Non mi risulta del resto che la montagna soffra particolari carenze d’acqua, ed è piuttosto improbabile che un’opera di questa portata, anche sul piano dei costi, possa essere realizzata per “accontentare” la montagna, e quella linea di pensiero, ovviamente del tutto legittima, secondo cui l’invaso vettese porterebbe consistenti e diretti vantaggi al nostro territorio, vedi il richiamo turistico che potrebbe esercitare (stando giustappunto a detta corrente di pensiero).
Diversamente da detta tesi, e come ho avuto modo di sostenere più volte su queste pagine, io penso invece che i benefici per i montanari sarebbero di natura indiretta, se gli Amministratori locali, qualora la Diga andasse in porto, fossero in grado, e nelle condizioni, di negoziare preliminarmente adeguate contropartite e compensazioni, quali significative forme di detassazione per le attività qui svolte (ma questa è altra “storia”, da trattare semmai in altra sede).
Entrando maggiormente nel merito della questione, a me par di assistere a prese di posizione abbastanza “ideologiche”, che portano i tifosi dell’invaso a veder tutto “rose e fiori”, qualora lo stesso venisse realizzato, così come quanti, all’opposto, non ne riconoscono alcun pregio, il che mi sembra altrettanto preconcetto, e anche un po’ inverosimile, ma a mio opinabile parere sono soprattutto i secondi ad aver sbagliato “strategia” nel corso di questi anni.
Non ricordo infatti di averli visti insistere sulle cosiddette opere minori, in modo da ottenerne una nutrita realizzazione o fruizione – casse espansione, cave dismesse, ricarica della falda … – opere che avrebbero potuto costituire una “fase intermedia”, atta a verificare se potevano da sole corrispondere al fabbisogno idrico, mentre ora, di fronte ad un fabbisogno che pare acuirsi sempre più, cresce verosimilmente la voglia di saltare la fase intermedia (onde recuperare i ritardi).
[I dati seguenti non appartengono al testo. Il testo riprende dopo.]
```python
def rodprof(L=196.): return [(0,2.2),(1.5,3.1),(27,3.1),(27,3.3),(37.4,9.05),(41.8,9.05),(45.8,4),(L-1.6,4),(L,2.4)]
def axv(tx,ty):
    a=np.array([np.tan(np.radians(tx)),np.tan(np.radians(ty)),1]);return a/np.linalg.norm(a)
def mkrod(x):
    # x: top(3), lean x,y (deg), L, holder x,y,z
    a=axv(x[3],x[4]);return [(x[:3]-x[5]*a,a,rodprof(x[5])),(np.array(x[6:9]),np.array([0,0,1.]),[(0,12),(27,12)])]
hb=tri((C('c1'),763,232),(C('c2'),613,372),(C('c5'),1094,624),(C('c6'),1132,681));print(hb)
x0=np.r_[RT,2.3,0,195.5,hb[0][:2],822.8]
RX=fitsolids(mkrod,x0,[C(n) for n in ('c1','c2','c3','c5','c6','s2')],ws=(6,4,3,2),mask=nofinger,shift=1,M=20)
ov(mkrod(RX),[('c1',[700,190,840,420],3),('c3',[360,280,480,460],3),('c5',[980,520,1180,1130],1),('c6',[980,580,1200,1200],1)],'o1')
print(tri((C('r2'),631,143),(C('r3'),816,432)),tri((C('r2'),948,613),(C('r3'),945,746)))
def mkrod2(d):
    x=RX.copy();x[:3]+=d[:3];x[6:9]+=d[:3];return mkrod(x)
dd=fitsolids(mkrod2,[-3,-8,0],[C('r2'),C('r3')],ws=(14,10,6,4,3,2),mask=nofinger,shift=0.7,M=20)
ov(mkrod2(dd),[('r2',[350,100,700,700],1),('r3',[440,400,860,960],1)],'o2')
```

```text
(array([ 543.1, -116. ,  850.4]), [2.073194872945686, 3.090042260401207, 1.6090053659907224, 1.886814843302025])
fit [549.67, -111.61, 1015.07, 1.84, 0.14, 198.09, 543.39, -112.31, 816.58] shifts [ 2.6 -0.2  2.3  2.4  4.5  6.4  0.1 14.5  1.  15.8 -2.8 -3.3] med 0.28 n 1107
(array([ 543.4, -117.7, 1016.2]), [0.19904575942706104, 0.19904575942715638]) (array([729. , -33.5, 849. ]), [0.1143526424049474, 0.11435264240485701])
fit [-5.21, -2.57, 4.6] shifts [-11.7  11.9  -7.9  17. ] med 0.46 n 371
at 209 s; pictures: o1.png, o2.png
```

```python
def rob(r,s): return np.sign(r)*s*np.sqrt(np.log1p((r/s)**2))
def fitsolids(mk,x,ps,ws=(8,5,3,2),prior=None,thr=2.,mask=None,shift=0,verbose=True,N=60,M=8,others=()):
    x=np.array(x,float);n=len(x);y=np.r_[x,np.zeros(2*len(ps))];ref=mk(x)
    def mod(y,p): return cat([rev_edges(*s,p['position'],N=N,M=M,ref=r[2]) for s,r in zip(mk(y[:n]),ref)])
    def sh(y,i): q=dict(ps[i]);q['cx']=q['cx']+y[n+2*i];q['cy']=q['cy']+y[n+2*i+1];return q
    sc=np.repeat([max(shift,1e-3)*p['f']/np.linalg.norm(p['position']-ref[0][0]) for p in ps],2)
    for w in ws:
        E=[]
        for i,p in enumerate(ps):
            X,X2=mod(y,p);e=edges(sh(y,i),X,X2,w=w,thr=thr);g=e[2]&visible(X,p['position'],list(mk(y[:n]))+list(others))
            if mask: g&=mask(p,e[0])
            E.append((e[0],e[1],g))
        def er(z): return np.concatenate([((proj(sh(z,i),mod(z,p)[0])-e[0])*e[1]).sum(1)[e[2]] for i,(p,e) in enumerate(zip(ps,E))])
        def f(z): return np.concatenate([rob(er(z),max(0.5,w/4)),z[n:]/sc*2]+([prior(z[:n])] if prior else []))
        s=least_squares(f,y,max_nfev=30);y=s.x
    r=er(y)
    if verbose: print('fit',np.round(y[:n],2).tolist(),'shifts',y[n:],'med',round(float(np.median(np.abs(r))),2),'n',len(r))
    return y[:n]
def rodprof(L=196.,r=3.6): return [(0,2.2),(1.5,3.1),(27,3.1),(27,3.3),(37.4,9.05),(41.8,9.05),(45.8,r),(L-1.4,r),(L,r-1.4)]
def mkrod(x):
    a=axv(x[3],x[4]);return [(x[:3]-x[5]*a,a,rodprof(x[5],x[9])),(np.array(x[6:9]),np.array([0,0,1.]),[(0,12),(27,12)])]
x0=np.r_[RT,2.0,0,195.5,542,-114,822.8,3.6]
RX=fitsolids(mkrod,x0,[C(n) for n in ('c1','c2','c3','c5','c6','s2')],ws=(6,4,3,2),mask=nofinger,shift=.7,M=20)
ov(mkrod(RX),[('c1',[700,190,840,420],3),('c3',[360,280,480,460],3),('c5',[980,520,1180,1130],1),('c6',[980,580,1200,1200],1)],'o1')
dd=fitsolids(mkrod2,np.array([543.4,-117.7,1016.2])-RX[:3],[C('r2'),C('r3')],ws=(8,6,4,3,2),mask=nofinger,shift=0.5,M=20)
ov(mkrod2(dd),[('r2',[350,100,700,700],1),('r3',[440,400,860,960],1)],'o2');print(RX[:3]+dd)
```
Infine, penso anch’io che esista talora una “concezione museale” della montagna, e trovo altresì che tali due azzeccate parole esprimano bene il concetto, ma dobbiamo anche chiederci se ciò non dipenda in buona parte da scelte che hanno “imbalsamato” il nostro territorio puntando molto, o tutto, sul turismo, e chi lo pratica può alla fine accaparrare il diritto di concepire la montagna secondo i propri canoni (visto che la montagna, per certi versi, pare aver rinunciato ad essere protagonista).
P.B.
Non ho la più pallida idea di quali possono essere stati i motivi che hanno portato alla chiusura della Comunità Montana ma, dopo aver letto per anni Redacon, sono pronto a giurare che hanno solo trovato un pretesto.
Giovanni Annigoni
“ad aver sbagliato “strategia” nel corso di questi anni” ??? In che senso, la diga non s’è fatta quindi per il momento stanno vincendo
Fabio Abati
Riguardo all’ultimo commento, di Fabio Abati, io non credo che si vinca dicendo sempre e soltanto dei NO, anche perché rischiano di essere vittorie effimere, o momentanee, rispetto a quelle ottenute avanzando proposte alternative e realistiche, in una col metterle in pratica, il che, come dicevo, non mi sembra essere successo nel corso di questi anni, perché se fosse invece avvenuto ora saremmo verosimilmente in grado di sapere se l’insieme delle cosiddette opere minori riusciva a soddisfare il fabbisogno idrico, o dirci in quale misura poteva corrispondere a tale obiettivo (evitando semmai di dover ricorrere ad invasi come la Diga vettese).
P.B.
Buongiorno PB, io sulla diga ho la mia opinione, però è innegabile che per il momento a vincere siano i contrari: la diga è attesa da molti ma continua ad essere una chimera
Fabio
A Gazzano la diga, che alimenta la centrale di Farneta, è stata costruita 100 anni fa. il Dolo non ne ha sofferto minimamente, scorre tranquillo e sereno (ancora abbastanza incontaminato) senza aver subito. Non ci vuole tanto per arrivare lassù. Altrettanto per il Lagastrello, gli invasi hanno sempre portato beneficio. Invito tutti gli oppositori al progetto “diga di Vetto” ad andare a visitare, anzi ad ammirare Gazzano.
Giubba
Signori datevi una calmata. nessuno di voi vedrà mai la diga di Vetto, neppure i vostri nipoti.
Giovanni
Io non so per quale ragione Giovanni Annigoni abbia ritenuto di evocare qui la Comunità Montana, ma è in ogni caso apprezzabile il menzionare un Ente che al nostro territorio aveva dato identità e molto altro, e circa i motivi che hanno portato alla sua chiusura trattasi a mio vedere di domanda che andrebbe rivolta alla forza politica che fece allora tale scelta, ossia la “chiusura” (e che, su altro piano decisionale, ritenne altresì di procedere alla trasformazione delle Province).
P.B. 24.07.2023
P.B.
Se non cambia l’amministrazione Regionale, ciò che dice il Sig. Giovanni in merito alla Diga di Vetto, che non la vedremo ne noi ne i nostri nipoti, corrisponde al vero, se dopo 34 anni dalla sospensione dei lavori siamo a parlare di studi di fattibilità, le speranze sono nulle, considerando la burocrazia sulle pratiche autorizzative di una diga in Italia, a cui occorre aggiungere i “pareri” di lontre, sardine, foche, lupi e orsi, ecc.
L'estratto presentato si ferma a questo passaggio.